Indeed, Habib cannot hide his concerns over the joint impact of the pandemic and Mali’s embroiled political crisis. “I’ve never known such difficult moments. We’d worked so hard on preparing a 34-concert tour in 2020 to showcase Kharifa, only to have it all wiped out by serial cancellations. At the same time, curfews, blockades and political tensions here in Bamako are pushing even established musicians like myself to despair. It’s unprecedented.”

At present, this gentle giant of West African music is digging deep into his reserves to keep afloat. It is, he says, a moment to take stock, to reflect on past victories and ponder on future creations. Habib Koité retains a strength behind the gentleness of his voice and guitar-plucking. For, as the Bamana saying goes, ‘God gives nothing to those who keep their arms crossed.’ As those who have witnessed Habib live, this is a man who is not known to cross his arms, nor is he likely to do so during the turmoil his country is traversing.


BEST ALBUMS

Habib Koité & Bamada

Muso Ko (Contre-Jour, 1995)

Muso Ko is Habib’s debut release, an 11-track album that shot up to the top of the European World Music Charts. It features Habib’s anti-smoking hit ‘Cigarette a Bana’, and was re-released in the US in 1999.


Ma Ya (Contre-Jour, 1998)

An album that consolidated Habib’s reputation as one of West Africa’s most promising talents. More intimate and reflective, it sold over 100,000 units worldwide.


Baro (Contre-Jour, 2001)

Habib injected Latin rhythms and melodies in this commercially-driven album. But Baro never leaves Habib’s Mandinka soul far behind.

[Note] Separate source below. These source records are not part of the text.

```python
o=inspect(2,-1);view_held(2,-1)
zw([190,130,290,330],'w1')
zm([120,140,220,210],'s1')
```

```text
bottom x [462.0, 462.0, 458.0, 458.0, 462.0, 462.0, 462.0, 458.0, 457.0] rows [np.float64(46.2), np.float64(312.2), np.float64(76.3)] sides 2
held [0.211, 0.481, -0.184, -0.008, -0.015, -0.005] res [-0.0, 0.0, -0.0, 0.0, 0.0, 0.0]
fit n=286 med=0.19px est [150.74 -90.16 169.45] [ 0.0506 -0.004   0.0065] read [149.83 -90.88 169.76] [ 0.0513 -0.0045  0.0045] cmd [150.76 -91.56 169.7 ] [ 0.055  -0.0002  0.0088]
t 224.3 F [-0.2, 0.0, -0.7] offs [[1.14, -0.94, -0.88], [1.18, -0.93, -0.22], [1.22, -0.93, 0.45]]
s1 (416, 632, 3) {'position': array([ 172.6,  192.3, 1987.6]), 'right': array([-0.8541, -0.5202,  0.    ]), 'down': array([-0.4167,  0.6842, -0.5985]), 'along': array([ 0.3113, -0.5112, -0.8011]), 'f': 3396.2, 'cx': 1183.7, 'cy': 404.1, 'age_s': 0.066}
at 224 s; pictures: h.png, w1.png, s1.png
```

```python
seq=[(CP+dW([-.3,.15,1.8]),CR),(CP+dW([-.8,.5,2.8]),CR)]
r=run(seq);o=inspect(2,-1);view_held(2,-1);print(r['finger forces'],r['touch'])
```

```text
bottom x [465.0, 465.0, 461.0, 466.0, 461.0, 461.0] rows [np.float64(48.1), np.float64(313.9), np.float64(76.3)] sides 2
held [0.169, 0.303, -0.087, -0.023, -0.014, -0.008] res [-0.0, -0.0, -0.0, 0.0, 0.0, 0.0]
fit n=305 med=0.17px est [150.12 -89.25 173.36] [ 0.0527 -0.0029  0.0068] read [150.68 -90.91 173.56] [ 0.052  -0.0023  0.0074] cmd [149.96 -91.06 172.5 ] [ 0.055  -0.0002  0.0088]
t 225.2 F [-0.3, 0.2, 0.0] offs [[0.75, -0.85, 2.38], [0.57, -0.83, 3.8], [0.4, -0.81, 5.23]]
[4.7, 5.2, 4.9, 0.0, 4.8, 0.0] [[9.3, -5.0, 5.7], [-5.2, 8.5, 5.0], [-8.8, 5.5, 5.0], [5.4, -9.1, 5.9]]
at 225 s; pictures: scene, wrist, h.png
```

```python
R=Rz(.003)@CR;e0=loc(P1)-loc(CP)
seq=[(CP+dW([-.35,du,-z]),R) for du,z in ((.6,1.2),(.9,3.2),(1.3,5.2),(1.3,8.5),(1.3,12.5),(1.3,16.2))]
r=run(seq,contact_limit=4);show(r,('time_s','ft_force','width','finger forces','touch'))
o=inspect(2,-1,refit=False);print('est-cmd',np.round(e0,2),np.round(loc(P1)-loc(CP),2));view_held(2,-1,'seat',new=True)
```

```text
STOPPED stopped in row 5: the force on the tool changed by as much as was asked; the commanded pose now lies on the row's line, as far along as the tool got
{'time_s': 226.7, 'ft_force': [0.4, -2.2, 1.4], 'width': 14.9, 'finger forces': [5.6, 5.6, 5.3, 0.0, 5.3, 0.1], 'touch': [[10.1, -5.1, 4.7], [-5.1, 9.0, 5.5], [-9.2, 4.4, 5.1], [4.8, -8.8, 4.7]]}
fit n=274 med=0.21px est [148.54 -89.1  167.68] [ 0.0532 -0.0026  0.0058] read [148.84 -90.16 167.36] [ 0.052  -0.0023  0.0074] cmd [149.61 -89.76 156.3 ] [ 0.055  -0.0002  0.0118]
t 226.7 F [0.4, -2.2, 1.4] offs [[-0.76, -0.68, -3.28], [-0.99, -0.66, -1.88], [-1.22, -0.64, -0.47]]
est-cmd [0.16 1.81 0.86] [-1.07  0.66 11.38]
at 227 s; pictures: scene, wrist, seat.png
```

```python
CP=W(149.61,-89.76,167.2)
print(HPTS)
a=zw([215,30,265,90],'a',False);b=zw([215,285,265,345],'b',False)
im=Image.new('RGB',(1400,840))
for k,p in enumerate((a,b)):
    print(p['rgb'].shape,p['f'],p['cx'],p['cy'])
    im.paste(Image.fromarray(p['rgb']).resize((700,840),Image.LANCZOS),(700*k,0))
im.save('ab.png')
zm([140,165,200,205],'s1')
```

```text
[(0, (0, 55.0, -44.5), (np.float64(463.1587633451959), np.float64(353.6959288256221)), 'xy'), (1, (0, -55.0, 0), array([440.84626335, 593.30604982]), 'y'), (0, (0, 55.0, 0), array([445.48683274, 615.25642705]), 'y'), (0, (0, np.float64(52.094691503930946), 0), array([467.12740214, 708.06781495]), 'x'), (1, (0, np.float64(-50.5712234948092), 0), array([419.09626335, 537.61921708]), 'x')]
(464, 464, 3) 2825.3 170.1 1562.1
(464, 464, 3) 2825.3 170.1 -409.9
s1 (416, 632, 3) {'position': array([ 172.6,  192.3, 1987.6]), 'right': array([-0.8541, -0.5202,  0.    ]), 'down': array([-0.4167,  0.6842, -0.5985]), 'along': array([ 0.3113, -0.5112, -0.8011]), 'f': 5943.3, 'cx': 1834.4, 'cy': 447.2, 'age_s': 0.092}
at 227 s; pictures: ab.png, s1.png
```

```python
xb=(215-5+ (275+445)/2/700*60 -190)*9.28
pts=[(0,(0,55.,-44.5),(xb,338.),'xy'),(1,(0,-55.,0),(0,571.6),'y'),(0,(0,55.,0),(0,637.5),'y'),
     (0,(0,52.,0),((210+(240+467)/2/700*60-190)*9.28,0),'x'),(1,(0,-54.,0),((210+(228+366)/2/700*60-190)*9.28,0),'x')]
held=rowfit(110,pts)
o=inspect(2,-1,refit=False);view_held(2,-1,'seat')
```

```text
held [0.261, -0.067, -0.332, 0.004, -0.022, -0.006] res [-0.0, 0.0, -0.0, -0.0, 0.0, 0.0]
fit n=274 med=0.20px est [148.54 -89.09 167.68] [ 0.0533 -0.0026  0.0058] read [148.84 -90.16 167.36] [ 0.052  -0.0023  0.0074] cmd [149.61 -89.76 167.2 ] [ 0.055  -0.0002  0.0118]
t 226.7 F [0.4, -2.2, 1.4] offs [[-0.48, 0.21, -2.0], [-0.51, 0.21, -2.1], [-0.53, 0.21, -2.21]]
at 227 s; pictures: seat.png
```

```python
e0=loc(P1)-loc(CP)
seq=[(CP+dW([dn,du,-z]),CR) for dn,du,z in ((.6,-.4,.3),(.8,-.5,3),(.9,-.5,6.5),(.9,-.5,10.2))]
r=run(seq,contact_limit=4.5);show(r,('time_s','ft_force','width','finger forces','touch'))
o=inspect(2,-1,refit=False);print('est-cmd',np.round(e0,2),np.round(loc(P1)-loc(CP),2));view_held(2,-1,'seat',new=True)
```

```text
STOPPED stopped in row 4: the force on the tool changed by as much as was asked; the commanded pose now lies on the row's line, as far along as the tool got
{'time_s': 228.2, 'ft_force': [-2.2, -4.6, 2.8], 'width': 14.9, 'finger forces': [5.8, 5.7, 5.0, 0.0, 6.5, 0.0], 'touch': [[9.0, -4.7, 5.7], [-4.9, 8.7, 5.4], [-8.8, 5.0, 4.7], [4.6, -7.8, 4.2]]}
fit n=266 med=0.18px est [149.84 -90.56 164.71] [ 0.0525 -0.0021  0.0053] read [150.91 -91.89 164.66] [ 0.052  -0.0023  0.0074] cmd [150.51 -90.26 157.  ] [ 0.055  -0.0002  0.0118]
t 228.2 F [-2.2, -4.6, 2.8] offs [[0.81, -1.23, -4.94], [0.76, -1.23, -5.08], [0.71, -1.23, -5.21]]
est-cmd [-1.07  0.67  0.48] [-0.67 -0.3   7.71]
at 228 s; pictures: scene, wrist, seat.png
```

Afriki (Contre-Jour/Cumbancha, 2004)

The crooner opens his repertoire further to incorporate Tamashek songs from Timbuktu, Wassoulou hunting tunes and Bamana melodies from Ségou. Many are peppered by the reggae rhythms that were gaining ground in Bamako. A Top of the World review in #47.


Eric Bibb & Habib Koité

Brothers in Bamako (Contre-Jour/Dixiefrog, 2012)

A sumptuous meeting of guitars and voices with American bluesman Eric Bibb. Ten years after crossing paths for Putumayo’s Mali to Memphis compilation, the two master musicians prove that common roots can forge acoustic bridges across time. Reviewed in #89.